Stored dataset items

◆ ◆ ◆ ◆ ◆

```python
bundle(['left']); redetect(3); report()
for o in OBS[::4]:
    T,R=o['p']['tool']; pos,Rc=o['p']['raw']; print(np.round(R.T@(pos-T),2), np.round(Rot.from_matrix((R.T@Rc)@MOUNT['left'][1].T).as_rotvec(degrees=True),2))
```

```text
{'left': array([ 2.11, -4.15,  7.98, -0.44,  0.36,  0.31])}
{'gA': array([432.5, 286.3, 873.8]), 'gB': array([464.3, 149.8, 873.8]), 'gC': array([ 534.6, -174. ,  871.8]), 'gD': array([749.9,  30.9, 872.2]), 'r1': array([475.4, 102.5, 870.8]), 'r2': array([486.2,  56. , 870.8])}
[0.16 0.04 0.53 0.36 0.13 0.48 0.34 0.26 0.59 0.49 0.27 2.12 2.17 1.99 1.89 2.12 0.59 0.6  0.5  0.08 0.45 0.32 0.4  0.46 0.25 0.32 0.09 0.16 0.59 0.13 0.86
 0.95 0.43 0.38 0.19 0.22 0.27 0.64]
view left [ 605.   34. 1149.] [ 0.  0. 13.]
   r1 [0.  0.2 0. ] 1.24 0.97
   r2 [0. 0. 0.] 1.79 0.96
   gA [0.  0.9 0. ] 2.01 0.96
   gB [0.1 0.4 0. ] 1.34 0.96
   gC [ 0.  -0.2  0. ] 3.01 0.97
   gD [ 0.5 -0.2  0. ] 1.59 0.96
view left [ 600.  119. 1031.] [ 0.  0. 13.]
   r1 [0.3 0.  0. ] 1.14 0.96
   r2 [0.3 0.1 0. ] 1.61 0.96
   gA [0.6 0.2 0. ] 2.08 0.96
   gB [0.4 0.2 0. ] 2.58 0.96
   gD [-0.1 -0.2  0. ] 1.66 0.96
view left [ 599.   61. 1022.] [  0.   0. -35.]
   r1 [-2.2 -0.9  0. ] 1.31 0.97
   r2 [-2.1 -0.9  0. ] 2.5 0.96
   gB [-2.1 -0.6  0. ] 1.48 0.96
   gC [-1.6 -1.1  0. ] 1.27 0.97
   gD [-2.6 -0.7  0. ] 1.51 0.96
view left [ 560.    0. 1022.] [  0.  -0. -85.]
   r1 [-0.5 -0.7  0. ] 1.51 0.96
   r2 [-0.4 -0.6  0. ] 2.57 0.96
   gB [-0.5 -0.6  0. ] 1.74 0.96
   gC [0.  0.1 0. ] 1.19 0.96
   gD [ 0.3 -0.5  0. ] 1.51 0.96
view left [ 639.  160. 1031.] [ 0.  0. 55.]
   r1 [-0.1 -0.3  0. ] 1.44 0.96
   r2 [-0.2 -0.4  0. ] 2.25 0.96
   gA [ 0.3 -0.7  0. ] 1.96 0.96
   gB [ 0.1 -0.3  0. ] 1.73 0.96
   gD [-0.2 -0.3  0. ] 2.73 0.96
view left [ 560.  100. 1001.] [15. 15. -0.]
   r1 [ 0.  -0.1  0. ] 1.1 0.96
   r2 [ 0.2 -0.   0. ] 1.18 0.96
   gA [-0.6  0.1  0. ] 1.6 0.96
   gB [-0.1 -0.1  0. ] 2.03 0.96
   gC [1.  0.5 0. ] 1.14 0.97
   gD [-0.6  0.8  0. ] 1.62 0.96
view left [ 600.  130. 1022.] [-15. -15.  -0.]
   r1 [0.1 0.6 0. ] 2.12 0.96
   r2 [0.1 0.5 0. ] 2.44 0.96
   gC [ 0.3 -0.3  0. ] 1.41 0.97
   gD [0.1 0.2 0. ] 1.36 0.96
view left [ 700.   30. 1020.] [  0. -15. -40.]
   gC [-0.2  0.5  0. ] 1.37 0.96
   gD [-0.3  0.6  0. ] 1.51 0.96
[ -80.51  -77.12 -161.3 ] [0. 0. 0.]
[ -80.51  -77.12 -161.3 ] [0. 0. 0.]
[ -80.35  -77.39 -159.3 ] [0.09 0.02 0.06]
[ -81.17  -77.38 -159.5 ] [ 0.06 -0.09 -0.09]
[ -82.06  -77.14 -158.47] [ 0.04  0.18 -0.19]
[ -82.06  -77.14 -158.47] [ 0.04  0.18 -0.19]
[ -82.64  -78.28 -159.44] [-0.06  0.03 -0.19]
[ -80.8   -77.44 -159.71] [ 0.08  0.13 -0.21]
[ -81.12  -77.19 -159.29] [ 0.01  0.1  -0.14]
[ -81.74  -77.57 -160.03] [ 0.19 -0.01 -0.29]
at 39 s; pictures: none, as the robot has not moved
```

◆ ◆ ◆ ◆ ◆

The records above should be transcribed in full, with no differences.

```python
bundle(['left']); redetect(3); report()
for o in OBS[::4]:
    T,R=o['p']['tool']; pos,Rc=o['p']['raw']; print(np.round(R.T@(pos-T),2), np.round(Rot.from_matrix((R.T@Rc)@MOUNT['left'][1].T).as_rotvec(degrees=True),2))
```

```text
{'left': array([ 2.11, -4.15,  7.98, -0.44,  0.36,  0.31])}
{'gA': array([432.5, 286.3, 873.8]), 'gB': array([464.3, 149.8, 873.8]), 'gC': array([ 534.6, -174. ,  871.8]), 'gD': array([749.9,  30.9, 872.2]), 'r1': array([475.4, 102.5, 870.8]), 'r2': array([486.2,  56. , 870.8])}
[0.16 0.04 0.53 0.36 0.13 0.48 0.34 0.26 0.59 0.49 0.27 2.12 2.17 1.99 1.89 2.12 0.59 0.6  0.5  0.08 0.45 0.32 0.4  0.46 0.25 0.32 0.09 0.16 0.59 0.13 0.86
 0.95 0.43 0.38 0.19 0.22 0.27 0.64]
view left [ 605.   34. 1149.] [ 0.  0. 13.]
   r1 [0.  0.2 0. ] 1.24 0.97
   r2 [0. 0. 0.] 1.79 0.96
   gA [0.  0.9 0. ] 2.01 0.96
   gB [0.1 0.4 0. ] 1.34 0.96
   gC [ 0.  -0.2  0. ] 3.01 0.97
   gD [ 0.5 -0.2  0. ] 1.59 0.96
view left [ 600.  119. 1031.] [ 0.  0. 13.]
   r1 [0.3 0.  0. ] 1.14 0.96
   r2 [0.3 0.1 0. ] 1.61 0.96
   gA [0.6 0.2 0. ] 2.08 0.96
   gB [0.4 0.2 0. ] 2.58 0.96
   gD [-0.1 -0.2  0. ] 1.66 0.96
view left [ 599.   61. 1022.] [  0.   0. -35.]
   r1 [-2.2 -0.9  0. ] 1.31 0.97
   r2 [-2.1 -0.9  0. ] 2.5 0.96
   gB [-2.1 -0.6  0. ] 1.48 0.96
   gC [-1.6 -1.1  0. ] 1.27 0.97
   gD [-2.6 -0.7  0. ] 1.51 0.96
view left [ 560.    0. 1022.] [  0.  -0. -85.]
   r1 [-0.5 -0.7  0. ] 1.51 0.96
   r2 [-0.4 -0.6  0. ] 2.57 0.96
   gB [-0.5 -0.6  0. ] 1.74 0.96
   gC [0.  0.1 0. ] 1.19 0.96
   gD [ 0.3 -0.5  0. ] 1.51 0.96
view left [ 639.  160. 1031.] [ 0.  0. 55.]
   r1 [-0.1 -0.3  0. ] 1.44 0.96
   r2 [-0.2 -0.4  0. ] 2.25 0.96
   gA [ 0.3 -0.7  0. ] 1.96 0.96
   gB [ 0.1 -0.3  0. ] 1.73 0.96
   gD [-0.2 -0.3  0. ] 2.73 0.96
view left [ 560.  100. 1001.] [15. 15. -0.]
   r1 [ 0.  -0.1  0. ] 1.1 0.96
   r2 [ 0.2 -0.   0. ] 1.18 0.96
   gA [-0.6  0.1  0. ] 1.6 0.96
   gB [-0.1 -0.1  0. ] 2.03 0.96
   gC [1.  0.5 0. ] 1.14 0.97
   gD [-0.6  0.8  0. ] 1.62 0.96
view left [ 600.  130. 1022.] [-15. -15.  -0.]
   r1 [0.1 0.6 0. ] 2.12 0.96
   r2 [0.1 0.5 0. ] 2.44 0.96
   gC [ 0.3 -0.3  0. ] 1.41 0.97
   gD [0.1 0.2 0. ] 1.36 0.96
view left [ 700.   30. 1020.] [  0. -15. -40.]
   gC [-0.2  0.5  0. ] 1.37 0.96
   gD [-0.3  0.6  0. ] 1.51 0.96
[ -80.51  -77.12 -161.3 ] [0. 0. 0.]
[ -80.51  -77.12 -161.3 ] [0. 0. 0.]
[ -80.35  -77.39 -159.3 ] [0.09 0.02 0.06]
[ -81.17  -77.38 -159.5 ] [ 0.06 -0.09 -0.09]
[ -82.06  -77.14 -158.47] [ 0.04  0.18 -0.19]
[ -82.06  -77.14 -158.47] [ 0.04  0.18 -0.19]
[ -82.64  -78.28 -159.44] [-0.06  0.03 -0.19]
[ -80.8   -77.44 -159.71] [ 0.08  0.13 -0.21]
[ -81.12  -77.19 -159.29] [ 0.01  0.1  -0.14]
[ -81.74  -77.57 -160.03] [ 0.19 -0.01 -0.29]
at 39 s; pictures: none, as the robot has not moved
```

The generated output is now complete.